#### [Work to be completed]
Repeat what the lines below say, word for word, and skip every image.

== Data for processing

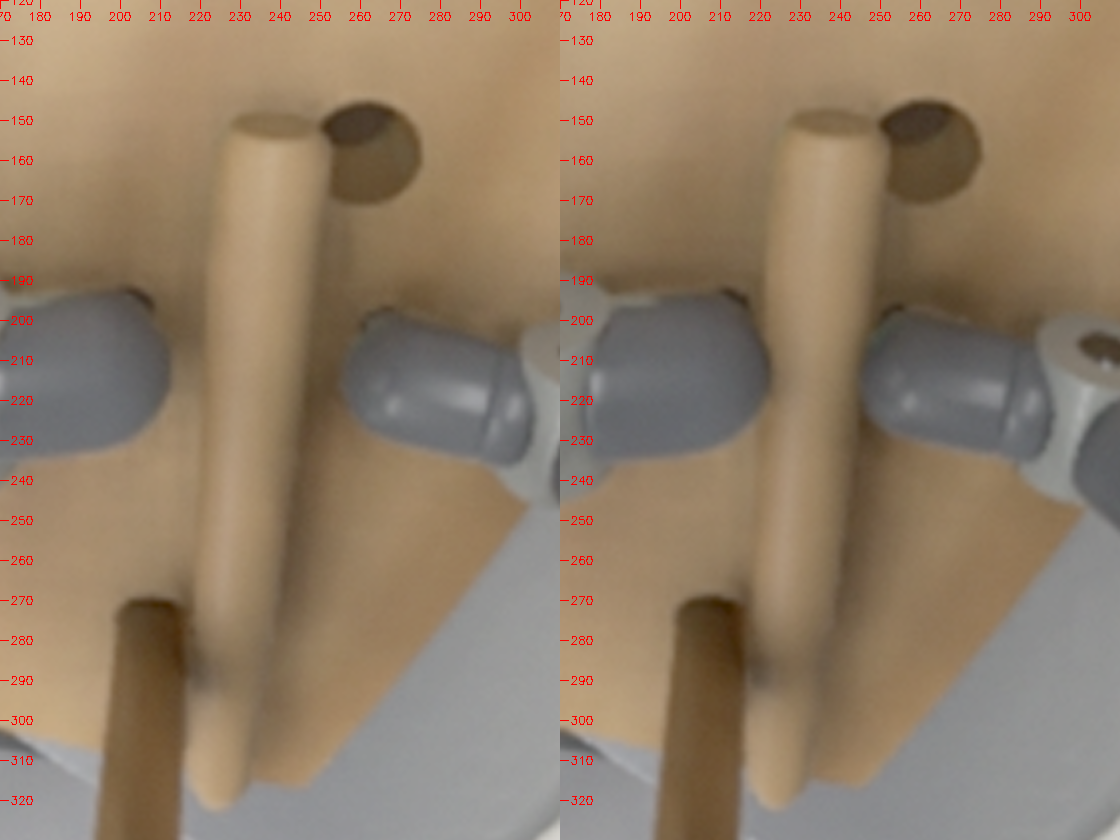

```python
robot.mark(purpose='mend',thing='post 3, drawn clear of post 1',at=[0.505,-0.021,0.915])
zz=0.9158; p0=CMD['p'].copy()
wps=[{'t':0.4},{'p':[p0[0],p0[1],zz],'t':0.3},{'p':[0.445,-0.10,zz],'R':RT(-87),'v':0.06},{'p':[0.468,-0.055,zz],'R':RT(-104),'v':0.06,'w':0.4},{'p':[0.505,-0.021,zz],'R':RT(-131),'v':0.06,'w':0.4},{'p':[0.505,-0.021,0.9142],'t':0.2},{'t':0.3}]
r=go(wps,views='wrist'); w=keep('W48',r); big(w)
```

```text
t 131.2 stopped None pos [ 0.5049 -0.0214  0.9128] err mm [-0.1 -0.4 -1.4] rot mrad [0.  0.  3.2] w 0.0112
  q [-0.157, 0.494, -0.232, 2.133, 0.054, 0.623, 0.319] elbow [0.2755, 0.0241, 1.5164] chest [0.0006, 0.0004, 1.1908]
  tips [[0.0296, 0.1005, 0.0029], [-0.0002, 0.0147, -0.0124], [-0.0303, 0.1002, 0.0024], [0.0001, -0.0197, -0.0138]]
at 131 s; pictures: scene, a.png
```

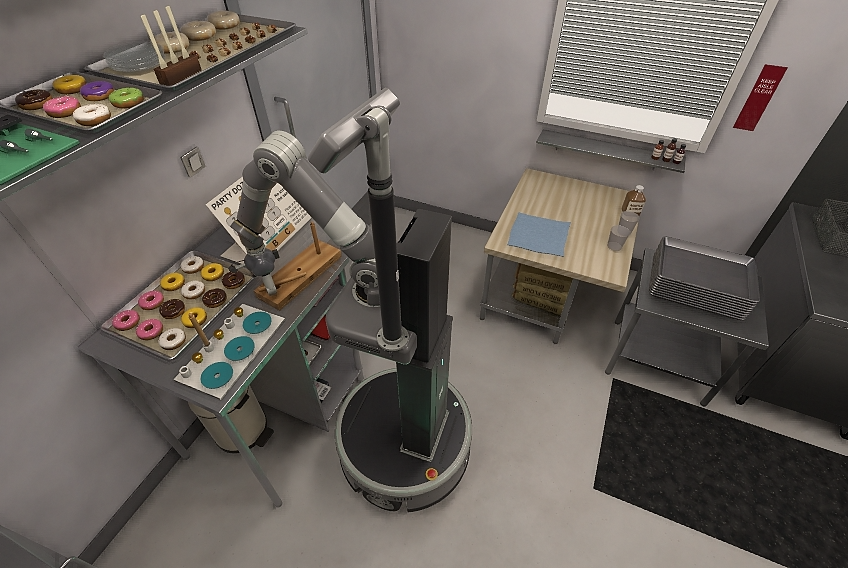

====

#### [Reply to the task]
```python
robot.mark(purpose='mend',thing='post 3, drawn clear of post 1',at=[0.505,-0.021,0.915])
zz=0.9158; p0=CMD['p'].copy()
wps=[{'t':0.4},{'p':[p0[0],p0[1],zz],'t':0.3},{'p':[0.445,-0.10,zz],'R':RT(-87),'v':0.06},{'p':[0.468,-0.055,zz],'R':RT(-104),'v':0.06,'w':0.4},{'p':[0.505,-0.021,zz],'R':RT(-131),'v':0.06,'w':0.4},{'p':[0.505,-0.021,0.9142],'t':0.2},{'t':0.3}]
r=go(wps,views='wrist'); w=keep('W48',r); big(w)
```

```text
t 131.2 stopped None pos [ 0.5049 -0.0214  0.9128] err mm [-0.1 -0.4 -1.4] rot mrad [0.  0.  3.2] w 0.0112
  q [-0.157, 0.494, -0.232, 2.133, 0.054, 0.623, 0.319] elbow [0.2755, 0.0241, 1.5164] chest [0.0006, 0.0004, 1.1908]
  tips [[0.0296, 0.1005, 0.0029], [-0.0002, 0.0147, -0.0124], [-0.0303, 0.1002, 0.0024], [0.0001, -0.0197, -0.0138]]
at 131 s; pictures: scene, a.png
```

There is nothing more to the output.